I loved this book for a few reasons Mills has a true gift at writing about the ordinary but in doing so his words transform the ordinary into something special; like a car crash, you don’t want to watch but can’t help but be drawn in. Mills prose, characters and evidently his story are arresting at times.
I enjoyed this book because I am a music fan; and I think that within the fandom of music this book will find its home, Mills showcases his brilliant descriptive and observatory power within ‘The Forensic Records Society’ which at times I found to be right on the money satirizing a whole collective of people and their fanaticism – if we are all honest we each know someone that would fit right in at this club! The book’s also a slim one; I read it within a couple of sittings – making it ideal for a gift, ideal for someone who loves music and ideal for Record Store Day 2017.

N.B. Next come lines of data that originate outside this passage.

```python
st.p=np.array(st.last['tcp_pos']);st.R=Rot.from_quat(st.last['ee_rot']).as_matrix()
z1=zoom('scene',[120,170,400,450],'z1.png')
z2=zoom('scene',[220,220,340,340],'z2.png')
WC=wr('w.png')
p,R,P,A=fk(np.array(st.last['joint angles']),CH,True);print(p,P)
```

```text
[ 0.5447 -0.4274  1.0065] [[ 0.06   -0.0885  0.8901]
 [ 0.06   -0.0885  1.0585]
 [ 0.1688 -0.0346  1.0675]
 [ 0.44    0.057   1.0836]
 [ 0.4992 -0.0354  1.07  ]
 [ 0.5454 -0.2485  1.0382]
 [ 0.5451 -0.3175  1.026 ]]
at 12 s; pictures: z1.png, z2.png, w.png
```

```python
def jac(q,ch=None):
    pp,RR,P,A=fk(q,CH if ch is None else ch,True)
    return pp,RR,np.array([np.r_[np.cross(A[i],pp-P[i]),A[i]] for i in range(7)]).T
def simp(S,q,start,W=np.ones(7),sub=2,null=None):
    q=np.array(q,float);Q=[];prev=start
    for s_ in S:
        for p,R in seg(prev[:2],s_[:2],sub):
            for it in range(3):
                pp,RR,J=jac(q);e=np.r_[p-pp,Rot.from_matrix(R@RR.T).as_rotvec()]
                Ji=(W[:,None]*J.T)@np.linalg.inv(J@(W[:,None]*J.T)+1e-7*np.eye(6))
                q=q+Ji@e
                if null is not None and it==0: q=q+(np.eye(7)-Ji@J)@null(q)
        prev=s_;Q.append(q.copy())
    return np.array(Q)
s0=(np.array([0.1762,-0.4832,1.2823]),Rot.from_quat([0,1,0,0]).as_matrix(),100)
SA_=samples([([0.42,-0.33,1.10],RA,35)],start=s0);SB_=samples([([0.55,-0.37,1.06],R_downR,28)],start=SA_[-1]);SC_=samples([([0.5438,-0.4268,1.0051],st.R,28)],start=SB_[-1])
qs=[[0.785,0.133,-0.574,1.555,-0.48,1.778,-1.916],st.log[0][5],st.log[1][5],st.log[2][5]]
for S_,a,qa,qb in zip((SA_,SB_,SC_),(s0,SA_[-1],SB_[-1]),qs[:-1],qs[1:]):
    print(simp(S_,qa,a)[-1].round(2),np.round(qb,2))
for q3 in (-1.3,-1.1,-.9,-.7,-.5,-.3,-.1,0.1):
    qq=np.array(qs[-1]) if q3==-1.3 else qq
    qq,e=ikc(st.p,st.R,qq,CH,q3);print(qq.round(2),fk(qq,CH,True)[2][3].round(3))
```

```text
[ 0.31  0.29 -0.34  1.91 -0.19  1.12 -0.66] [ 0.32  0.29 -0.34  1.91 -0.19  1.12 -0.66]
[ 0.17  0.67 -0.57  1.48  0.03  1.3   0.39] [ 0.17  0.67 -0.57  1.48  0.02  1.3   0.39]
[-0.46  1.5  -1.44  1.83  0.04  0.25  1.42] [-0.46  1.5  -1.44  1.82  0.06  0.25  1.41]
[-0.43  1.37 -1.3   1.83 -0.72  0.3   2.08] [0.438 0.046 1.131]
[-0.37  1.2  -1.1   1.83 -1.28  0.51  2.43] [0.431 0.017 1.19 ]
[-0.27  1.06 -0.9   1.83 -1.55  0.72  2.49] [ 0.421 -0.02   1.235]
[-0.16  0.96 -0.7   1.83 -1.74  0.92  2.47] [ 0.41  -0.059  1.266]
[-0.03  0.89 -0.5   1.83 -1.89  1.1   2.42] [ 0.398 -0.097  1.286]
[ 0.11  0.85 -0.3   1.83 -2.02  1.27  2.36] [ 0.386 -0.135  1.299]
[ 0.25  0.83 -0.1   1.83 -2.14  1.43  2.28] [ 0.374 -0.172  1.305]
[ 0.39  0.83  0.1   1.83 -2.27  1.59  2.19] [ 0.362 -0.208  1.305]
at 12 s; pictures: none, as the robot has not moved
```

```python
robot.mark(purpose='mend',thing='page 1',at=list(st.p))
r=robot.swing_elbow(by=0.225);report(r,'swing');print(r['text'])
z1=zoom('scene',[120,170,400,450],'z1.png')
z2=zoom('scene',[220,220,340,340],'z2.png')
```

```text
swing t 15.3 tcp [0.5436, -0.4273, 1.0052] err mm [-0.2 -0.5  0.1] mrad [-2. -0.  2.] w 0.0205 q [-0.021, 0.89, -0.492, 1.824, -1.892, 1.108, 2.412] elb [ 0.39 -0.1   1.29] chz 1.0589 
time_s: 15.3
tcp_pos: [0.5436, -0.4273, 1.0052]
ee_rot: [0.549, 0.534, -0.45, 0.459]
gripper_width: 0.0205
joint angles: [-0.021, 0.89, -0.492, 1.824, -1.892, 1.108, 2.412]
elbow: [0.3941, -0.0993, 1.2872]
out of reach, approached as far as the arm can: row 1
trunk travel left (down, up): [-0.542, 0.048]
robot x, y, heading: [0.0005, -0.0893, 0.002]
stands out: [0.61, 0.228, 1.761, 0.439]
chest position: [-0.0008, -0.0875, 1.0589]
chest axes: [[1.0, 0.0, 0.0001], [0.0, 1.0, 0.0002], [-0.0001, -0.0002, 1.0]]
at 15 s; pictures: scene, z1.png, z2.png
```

I should also take the opportunity to mention the fabulous jacket design for the book – David Mann has done a tremendous job on the book; so much so that when I received my copy I thought it contained an actual vinyl record. The embellishments to the cover help in my opinion make the book striking and I’m sure will no doubt raise interest and help bring this book to the attention of the music fan in all of us.
Should you judge a book by its cover – with ‘The Forensic Records Society’ you should!
‘Hours later I woke up alone in a strange bed. I had no idea where I was, but in the next room I could hear music.’
Magnus Mills is the author of The Field of the Cloth of Gold and eight other novels, including The Restraint of Beasts, which won the McKitterick Prize and was shortlisted for both the Booker Prize and the Whitbread (now the Costa) First Novel Award in 1999. His most recent novel, The Field of the Cloth of Gold was published to great critical acclaim and was shortlisted for the Goldsmiths Prize 2015. His books have been translated into twenty languages. He lives in London.
The Forensic Record Society was published by Bloomsbury Publishing on 6th April 2017.